Tu es sincèrement peiné à l’idée qu’elle puisse te considérer comme une conquête supplémentaire, comme un homme parmi d’autres. Elle est ton amie. Tu croyais être spécial à ses yeux. Tu ne l’as pas touchée, tu ne l’as pas embrassée, tu ne l’as jamais attirée dans ton lit. Pourtant, tu croyais avoir plus d’importance à ses yeux que n’importe quel homme qui avait eu droit à ces privilèges. Votre amitié était vraie. Inattendue, incomprise parfois, mais vraie. Tu n’étais pas un amant, tu étais son ami. Et c’était d’une valeur inestimable à tes yeux. Elle ne te voyait pas comme elle les voyait eux. Du moins, tu en étais persuadé jusqu’à aujourd’hui. Jusqu’à ce qu’elle t’embrasse comme elle les a embrassés eux, jusqu’à ce qu’elle te regarde comme elle lorgnait sur eux. Jusqu’à ce qu’elle joue avec toi comme elle aime jouer avec eux. L’amertume et la déception nouent ta gorge avec force, serrent ton cœur avec ardeur. Tu ne t’es pas senti aussi abattu depuis longtemps. Tu n’imaginais pas qu’elle puisse te trahir ainsi. Qu’elle puisse ainsi cracher sur une amitié qui te portait et que tu estimais. Tu ne peux te résoudre à cette idée.

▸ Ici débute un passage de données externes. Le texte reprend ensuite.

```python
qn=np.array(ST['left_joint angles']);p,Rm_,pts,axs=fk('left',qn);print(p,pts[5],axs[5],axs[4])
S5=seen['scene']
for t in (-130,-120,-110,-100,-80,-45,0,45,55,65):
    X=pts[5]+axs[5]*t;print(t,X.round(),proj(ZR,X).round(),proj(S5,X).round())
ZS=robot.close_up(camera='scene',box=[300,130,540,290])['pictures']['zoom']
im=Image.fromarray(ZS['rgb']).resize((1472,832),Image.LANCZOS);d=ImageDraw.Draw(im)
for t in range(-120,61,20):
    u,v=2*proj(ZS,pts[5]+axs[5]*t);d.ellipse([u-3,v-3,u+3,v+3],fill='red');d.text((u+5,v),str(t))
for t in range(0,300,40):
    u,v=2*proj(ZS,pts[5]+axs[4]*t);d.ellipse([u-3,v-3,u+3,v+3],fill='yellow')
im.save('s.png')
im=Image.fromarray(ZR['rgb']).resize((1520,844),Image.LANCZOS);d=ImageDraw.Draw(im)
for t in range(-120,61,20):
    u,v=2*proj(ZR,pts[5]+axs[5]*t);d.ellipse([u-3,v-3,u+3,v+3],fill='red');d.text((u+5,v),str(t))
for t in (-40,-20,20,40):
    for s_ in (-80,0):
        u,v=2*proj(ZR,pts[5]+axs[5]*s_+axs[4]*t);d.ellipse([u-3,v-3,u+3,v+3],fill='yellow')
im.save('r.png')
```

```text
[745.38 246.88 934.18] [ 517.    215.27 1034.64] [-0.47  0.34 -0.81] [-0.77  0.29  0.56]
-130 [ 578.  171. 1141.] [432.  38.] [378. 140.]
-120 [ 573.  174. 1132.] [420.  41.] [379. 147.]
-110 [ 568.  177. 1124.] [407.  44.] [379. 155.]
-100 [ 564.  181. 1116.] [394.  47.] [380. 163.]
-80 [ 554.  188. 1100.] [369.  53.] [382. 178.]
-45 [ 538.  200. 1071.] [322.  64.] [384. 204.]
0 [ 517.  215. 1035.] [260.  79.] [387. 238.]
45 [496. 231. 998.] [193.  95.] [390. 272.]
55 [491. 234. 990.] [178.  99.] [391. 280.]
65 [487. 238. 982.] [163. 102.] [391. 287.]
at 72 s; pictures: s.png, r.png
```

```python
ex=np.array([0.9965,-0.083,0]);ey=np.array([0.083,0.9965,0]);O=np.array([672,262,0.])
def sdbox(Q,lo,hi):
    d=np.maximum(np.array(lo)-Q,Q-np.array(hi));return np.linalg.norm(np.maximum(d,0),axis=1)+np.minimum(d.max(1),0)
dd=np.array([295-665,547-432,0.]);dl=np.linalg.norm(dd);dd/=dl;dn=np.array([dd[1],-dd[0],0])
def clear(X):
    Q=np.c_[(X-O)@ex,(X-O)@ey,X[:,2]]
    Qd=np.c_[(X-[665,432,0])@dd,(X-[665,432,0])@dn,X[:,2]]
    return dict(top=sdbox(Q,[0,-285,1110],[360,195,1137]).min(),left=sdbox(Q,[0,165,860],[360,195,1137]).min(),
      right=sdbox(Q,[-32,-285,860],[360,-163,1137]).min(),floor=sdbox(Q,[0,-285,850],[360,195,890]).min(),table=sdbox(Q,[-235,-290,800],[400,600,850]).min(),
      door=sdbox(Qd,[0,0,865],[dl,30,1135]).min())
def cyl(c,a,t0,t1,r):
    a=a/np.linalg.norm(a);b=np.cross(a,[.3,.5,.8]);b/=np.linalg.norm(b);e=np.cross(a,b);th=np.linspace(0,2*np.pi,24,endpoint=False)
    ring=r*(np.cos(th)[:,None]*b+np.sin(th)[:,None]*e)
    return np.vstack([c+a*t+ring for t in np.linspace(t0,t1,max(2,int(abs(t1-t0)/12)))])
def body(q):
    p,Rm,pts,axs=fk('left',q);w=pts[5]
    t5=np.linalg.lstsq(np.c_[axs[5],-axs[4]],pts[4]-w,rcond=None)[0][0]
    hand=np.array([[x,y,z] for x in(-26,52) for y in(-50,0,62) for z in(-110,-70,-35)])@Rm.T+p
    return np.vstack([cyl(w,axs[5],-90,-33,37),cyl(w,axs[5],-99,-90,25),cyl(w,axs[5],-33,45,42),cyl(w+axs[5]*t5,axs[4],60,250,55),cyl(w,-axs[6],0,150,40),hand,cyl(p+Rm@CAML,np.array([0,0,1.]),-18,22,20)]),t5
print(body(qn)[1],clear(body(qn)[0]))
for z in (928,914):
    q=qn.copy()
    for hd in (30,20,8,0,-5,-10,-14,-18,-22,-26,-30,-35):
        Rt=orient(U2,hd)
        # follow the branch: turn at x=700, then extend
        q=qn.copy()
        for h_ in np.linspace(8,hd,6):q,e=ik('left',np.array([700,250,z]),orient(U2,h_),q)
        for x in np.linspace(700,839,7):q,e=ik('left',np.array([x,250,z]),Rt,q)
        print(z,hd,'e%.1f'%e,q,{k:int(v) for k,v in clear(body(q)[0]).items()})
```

Alors tu te raccroches à la seule lueur d’espoir qui brille encore. A la sincérité qui émane de la jeune femme, et qui fait partie de qui elle est avec toi. Tu la connais. Bien que tu aies toujours désapprouvé son attitude, tu sais comment elle fonctionne avec les hommes. Tu as déjà vu son visage de séductrice. Il n’a rien à voir avec celui qui te fait face, trempé de pluie ou de larmes, où se succèdent des émotions spontanées que tu ne parviens pas à déchiffrer. L’aguicheuse calculatrice s’est défaite de ses charmes et de ses atours. Demetra se présente à toi comme nue, dans toute sa fragilité, dans toute sa sincérité. Tu la sens craintive. Elle ne maîtrise pas ce qui lui arrive. Elle ne peut contrôler tes sentiments, t’intimer de lui obéir aveuglément. Elle se plie à ta volonté, à ton refus, à ton courroux, à tes peurs ou bien à ta rancœur. Pris entre deux feux, tu n’arrives toujours pas à te fixer. A te décider. C’est finalement à elle de t’aiguiller, de t’assurer de sa sincérité, ou d’abandonner toute idée de jouer. Et malgré toi, tu ne peux te résoudre à la repousser. Tout comme tu te raccroches à un insaisissable espoir, tu te raccroches à elle également. Tu avales la distance que tu as toi-même creusée. Du bout des doigts, tu viens saisir son poignet, ancre tangible à laquelle te rattacher pour ne pas sombrer sous le poids de tes obscures pensées. Ton regard se plante résolument dans le sien. Sans ardeur ni douceur. Simplement voilé, à l’image de ton cerveau embrumé. Et, malgré ton cœur qui se serre de chagrin, tu restes à ses côtés, priant pour ne pas t’être fait berner.